Fecha: 13 de diciembre de 2020

Los textos litúrgicos del Adviento nos invitan a preparamos con alegría al misterio de la Navidad, especialmente en este tercer domingo, denominado “Gaudete”, palabra latina que significa regocijaos, estad alegres. Este año, a causa de la pandemia y de la crisis económica, el ambiente exterior de preparación de las fiestas navideñas, está un tanto rebajado, pero más allá de la ornamentación de los lugares públicos, como cristianos nos sentimos llamados a vivir este tiempo más que nunca evitando las distracciones exteriores para poder fijar la mirada en el Señor, que viene, y para poder recomponer nuestra escala de valores, que con tanta facilidad se ve trastocada.

San Pablo  exhorta a estar siempre alegres, a ser constantes en la oración y a dar gracias (cf. I Tes 5, 16). El motivo para estar alegres consiste en que Dios está cerca y viene a salvarnos. Por otra parte, el anhelo de alegría está presente en lo más profundo del corazón humano, que aspira a una alegría grande y duradera, que ayude a dar sentido y plenitud a la existencia. El ser humano siente el deseo de gozo y de felicidad, y experimenta la alegría cuando se encuentra en armonía con la naturaleza, con la creación; y más todavía a través del encuentro y la comunión con las demás personas; y en una medida incomparablemente mayor, la experimenta cuando vive el encuentro con Dios.

En el transcurrir de la vida no faltan ocasiones de alegría: la sentimos al contemplar la belleza de la creación, con todas las maravillas que encierra; con la lectura de una obra literaria, la audición de una pieza musical, la admiración de una obra del arte o viendo una buena película.

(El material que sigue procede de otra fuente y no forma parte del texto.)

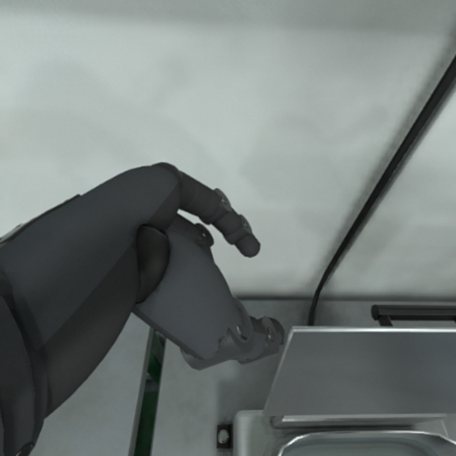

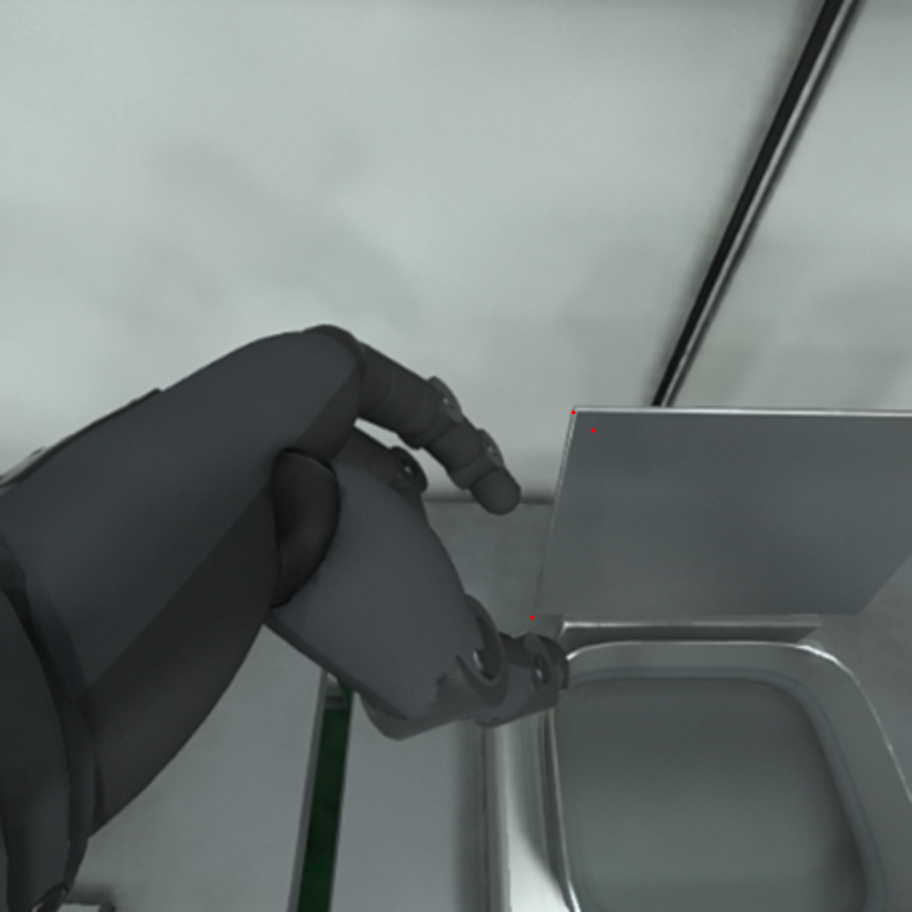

También se experimenta después del trabajo bien hecho y del deber cumplido, así como cuando se alcanzan logros profesionales largamente acariciados o al preparar proyectos para el futuro; nos produce alegría igualmente comprobar nuestro crecimiento como personas, y el hecho de ir j adquiriendo conocimientos y habilidades con el tiempo.

Si profundizamos un poco más, vemos que mayor alegría todavía nos produce vivir el amor en familia y la amistad compartida;  realizar un acto de servicio solidario, sacrificarnos por los demás; del mismo modo, la sensación de que la vida es útil y fructífera, de que vale la pena vivirla, así como reflexionar sobre la eternidad que nos espera; por último, experimentamos la alegría que brota de la comunión con Dios y con los demás; la alegría de saber que la vida procede de Dios, que no es el resultado de una evolución ciega, carente de sentido, sino el fruto de un designio de amor.

Pero a la vez constatamos que la alegría en este mundo es frágil e incompleta, que va acompañada por las dificultades inherentes al camino, y también por inquietudes y preocupaciones respecto al futuro. Además, cabe la posibilidad de equivocarse de rumbo en la búsqueda de la alegría. Ciertamente, el camino de la verdadera alegría tiene su meta final en el encuentro con Dios, está vinculado a algo que va más allá de los avatares o las incidencias de nuestro día a día. El encuentro con Cristo produce una alegría en el corazón que nada ni nadie puede arrebatar, por más pruebas y sufrimientos que se tengan que suportar.

Sigamos avanzando, pues, en este tiempo de Adviento con la certeza de la venida del Señor, de su presencia en  nuestra vida, que nos ayuda a disfrutar de tantas cosas bellas y agradables, que nos da la fuerza para sobrellevar los padecimientos presentes, que nos ayuda a superar las pruebas, que también aparecen a lo largo del camino. Su presencia siempre llena nuestro corazón de amor, de alegria y de consuelo.